А воротясь в пекарню, освежённый и озябший, — испугался: в тёмном углу около печи шевелилось что-то серое, почти бесформенная куча живого, тихо сопевшая.
— Кто это? — спросил я, вздрогнув.
Знакомый голос хозяина сипло отозвался:
— Не ори.
По обыкновению он был одет в татарскую рубаху, и она делала его похожим на старую бабу. Стоял он как бы прячась за угол печи, в одной руке — бутылка водки, в другой — чайный стакан, руки у него, должно быть, дрожали — стекло звенело, слышалось бульканье наливаемой влаги.
— Иди сюда! — позвал он и, когда я подошёл, — сунул мне стакан, расплескивая водку. — Пей!
— Не хочу.
— Отчего?
— Не время.
— Кто пьёт — во всякий час пьёт. Пей!
— Я не пью.
Он тяжело мотнул головой.
— Говорили — пьёшь.
— Рюмку, две, с устатка…
Поглядев правым глазом в стакан, он вздохнул шумно и выплеснул водку в приямок, перед печью, потом шагнул туда сам и сел на пол, свесив ноги в приямок.
— Садись. Желаю беседовать с тобой.
В темноте мне не видно было выражения его круглого, как блин, лица, но голос хозяина звучал незнакомо. Я сел рядом с ним, очень заинтересованный; опустив голову, он дробно барабанил пальцами по стакану, стекло тихонько звенело.
— Ну, говори чего-нибудь…
— Якова надо в больницу отвести…
— А что?
— Захворал. Кузин избил его опасно…
— Кузин — сволочь. Он всё передаёт… про всех. Ты думаешь — я ему мирволю за это? Подкупаю? Пыли горсть в кривую рожу не швырну ему, не то что пятак дать…
Говорил он лениво, но внятно, и, хотя слова его пахли водкой, пьяным он не казался.
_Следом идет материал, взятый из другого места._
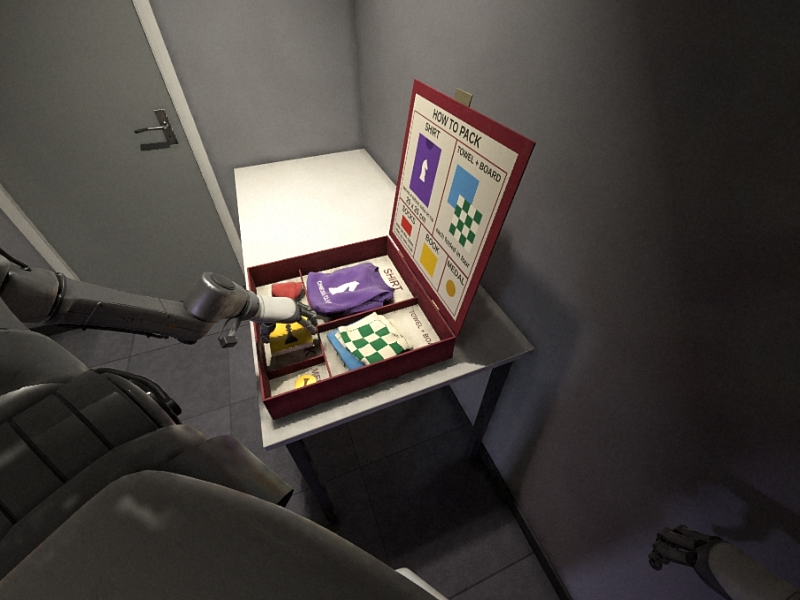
— Знаю я всё! Почему ты не хотел свинок извести? Говори прямо! Ты мной обижен, я понимаю. И я тобой обижен. Ну?
Я сказал.
— Та-ак! — заговорил он, помолчав. — Значит, я — хуже свиньи? И меня надо отравить, а?
Он как будто усмехнулся, а я снова сказал:
— Так я отведу Якова-то в больницу?
— Хоть на живодёрню. Мне что?
— За ваш счёт.
— Нельзя, — равнодушно бросил он. — Никогда этого не было. Эдак-то все захотят в больницах лежать!.. Вот что — скажи мне, почему ты меня тогда… за ухо трепал?
— Рассердился.
— Это я понимаю, я не про то! Ну — ударил бы по уху, в зубы дал, что ли, а почему ты трепал, — как будто я мальчишка перед тобой?..
— Не люблю я людей бить…
Он долго молчал, посапывая, как бы задремав, потом твёрдо и внятно сказал мне:
— Дикой ты, парень! И всё у тебя — не так… в самой в башке у тебя — не так всё…
Он сказал это безобидно, но — с явной досадой.
— Скажи… ну, плохой я человек?
— А вы как думаете?
— Я? Врёшь, я человек хороший. Я, брат, умный человек. Вот — ты и грамотный и речистый, говоришь то и сё, про звёзды, про француза, про дворян… я признаю: это хорошо, занятно! Я тебя очень приметил сразу, — как тогда ты мне, впервой видя меня, сказал, что могу я, простудившись, умереть… я всегда сразу вижу, кто чего стоит!
Ткнул себя коротким, толстым пальцем в лоб и, вздохнув, объяснил:
— Тут, брат, сидит самая проклятущая память… Сколько у деда волос в бороде было, и то — помню! Давай спорить! Ну?
— О чём?
— А что я тебя умнее. Ты — сообрази: я неграмотный, никаких букв не знаю, только цифирь, а вот — у меня на плечах дело большое, сорок три рабочих, магазин, три отделения. Ты — грамотный, а работаешь на меня. Захочу — настоящего студента найму, а тебя — прогоню. Захочу — всех прогоню, дело продам, деньги пропью. Верно?
— Ума я тут особого не вижу…
— Врёшь! А в чём он, ум? Ежели у меня ума нет — вовсе нет нигде ума! Ты думаешь — в слове ум? Нет, ум в деле прячется, а больше нигде…
Он негромко, но победно засмеялся, встряхивая своё большое, рыхлое тело, и продолжал снисходительно, вязким голосом, всё более пьянея:
— Ты — одного человека не прокормишь, а я кормлю — сорок! Захочу — сотню буду кормить! Вот — ум!
И перешёл в тон строгий, поучительный, всё с большим усилием ворочая языком:
— Почто ты фордыбачишь против меня? Это всё — глупость! Это никому не надобно, а для тебя — вредно. Ты старайся, чтобы я тебя признал…
— Вы уж признали.
— Признал?
Он подумал несколько секунд и согласился, толкнув меня плечом.
— Верно! Признал. Только — нужно, чтобы я дал тебе дорогу, а я могу не дать… Хотя я — всё вижу, всё знаю! Гараська у меня — вор. Ну, он тоже умный и, ежели не оступится, в острог не попадёт, — быть ему хозяином! Живодёр будет людям! Тут — все воры и хуже скота… просто — падаль! А ты к ним ластишься… Это даже понять нельзя, такая это глупость у тебя.